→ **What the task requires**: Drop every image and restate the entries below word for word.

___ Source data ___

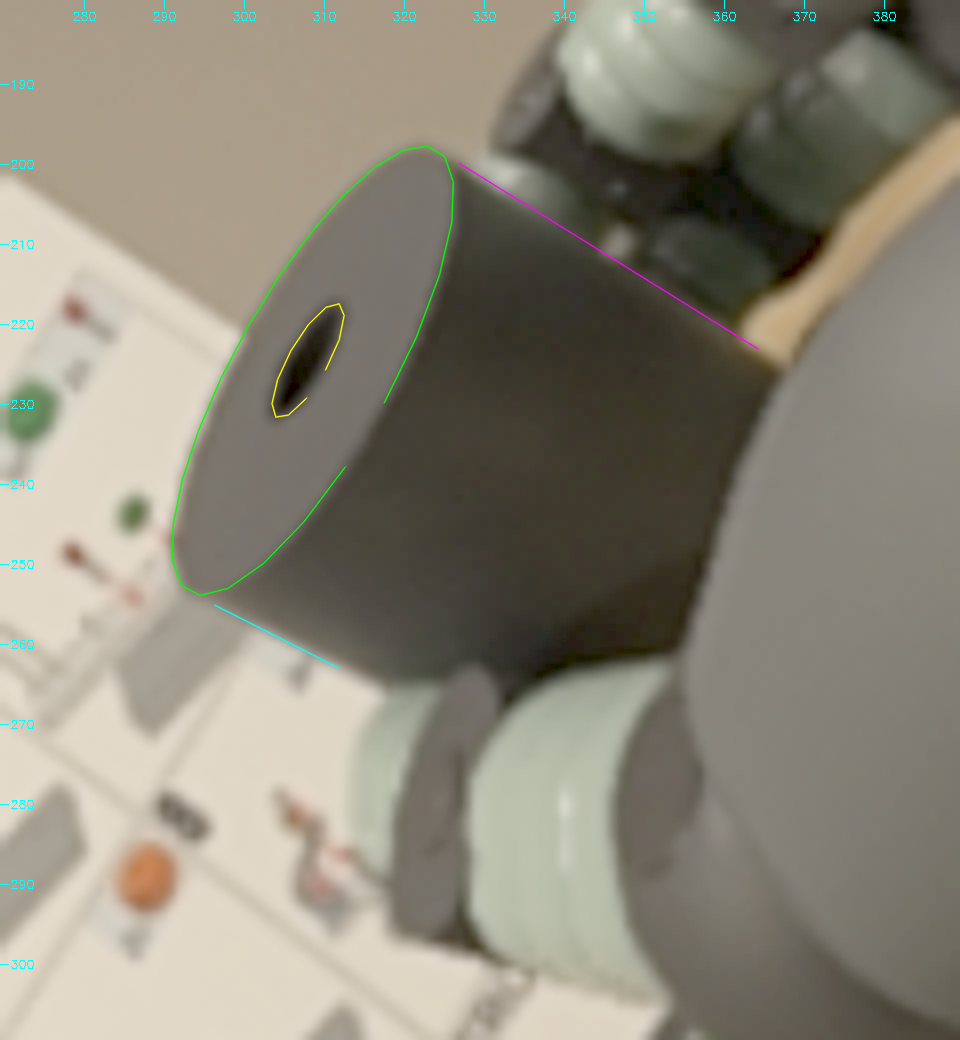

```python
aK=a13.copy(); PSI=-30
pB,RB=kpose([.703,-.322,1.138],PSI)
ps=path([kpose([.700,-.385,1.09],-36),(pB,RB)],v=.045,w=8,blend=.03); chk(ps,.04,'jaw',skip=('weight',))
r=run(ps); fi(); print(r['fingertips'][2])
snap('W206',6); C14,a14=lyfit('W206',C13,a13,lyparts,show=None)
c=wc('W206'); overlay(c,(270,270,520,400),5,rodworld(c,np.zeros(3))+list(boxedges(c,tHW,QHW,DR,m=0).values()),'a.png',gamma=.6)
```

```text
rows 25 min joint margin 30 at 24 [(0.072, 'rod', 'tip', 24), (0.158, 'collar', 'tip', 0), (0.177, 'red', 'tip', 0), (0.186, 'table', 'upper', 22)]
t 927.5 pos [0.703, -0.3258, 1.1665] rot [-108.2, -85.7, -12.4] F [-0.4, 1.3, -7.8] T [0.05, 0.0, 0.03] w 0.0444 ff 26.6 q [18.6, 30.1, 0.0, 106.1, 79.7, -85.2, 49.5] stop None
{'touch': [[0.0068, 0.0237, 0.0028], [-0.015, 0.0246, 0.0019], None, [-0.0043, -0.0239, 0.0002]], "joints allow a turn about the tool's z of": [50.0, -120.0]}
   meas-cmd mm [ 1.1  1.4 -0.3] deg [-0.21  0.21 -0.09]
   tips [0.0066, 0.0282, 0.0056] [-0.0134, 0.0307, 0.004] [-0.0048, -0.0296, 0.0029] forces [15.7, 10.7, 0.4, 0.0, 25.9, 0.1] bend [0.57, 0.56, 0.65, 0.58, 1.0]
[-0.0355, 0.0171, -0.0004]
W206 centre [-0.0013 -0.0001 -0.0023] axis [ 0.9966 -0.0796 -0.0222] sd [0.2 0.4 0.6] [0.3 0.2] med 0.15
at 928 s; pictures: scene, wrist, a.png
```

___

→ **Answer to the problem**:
```python
aK=a13.copy(); PSI=-30
pB,RB=kpose([.703,-.322,1.138],PSI)
ps=path([kpose([.700,-.385,1.09],-36),(pB,RB)],v=.045,w=8,blend=.03); chk(ps,.04,'jaw',skip=('weight',))
r=run(ps); fi(); print(r['fingertips'][2])
snap('W206',6); C14,a14=lyfit('W206',C13,a13,lyparts,show=None)
c=wc('W206'); overlay(c,(270,270,520,400),5,rodworld(c,np.zeros(3))+list(boxedges(c,tHW,QHW,DR,m=0).values()),'a.png',gamma=.6)
```

```text
rows 25 min joint margin 30 at 24 [(0.072, 'rod', 'tip', 24), (0.158, 'collar', 'tip', 0), (0.177, 'red', 'tip', 0), (0.186, 'table', 'upper', 22)]
t 927.5 pos [0.703, -0.3258, 1.1665] rot [-108.2, -85.7, -12.4] F [-0.4, 1.3, -7.8] T [0.05, 0.0, 0.03] w 0.0444 ff 26.6 q [18.6, 30.1, 0.0, 106.1, 79.7, -85.2, 49.5] stop None
{'touch': [[0.0068, 0.0237, 0.0028], [-0.015, 0.0246, 0.0019], None, [-0.0043, -0.0239, 0.0002]], "joints allow a turn about the tool's z of": [50.0, -120.0]}
   meas-cmd mm [ 1.1  1.4 -0.3] deg [-0.21  0.21 -0.09]
   tips [0.0066, 0.0282, 0.0056] [-0.0134, 0.0307, 0.004] [-0.0048, -0.0296, 0.0029] forces [15.7, 10.7, 0.4, 0.0, 25.9, 0.1] bend [0.57, 0.56, 0.65, 0.58, 1.0]
[-0.0355, 0.0171, -0.0004]
W206 centre [-0.0013 -0.0001 -0.0023] axis [ 0.9966 -0.0796 -0.0222] sd [0.2 0.4 0.6] [0.3 0.2] med 0.15
at 928 s; pictures: scene, wrist, a.png
```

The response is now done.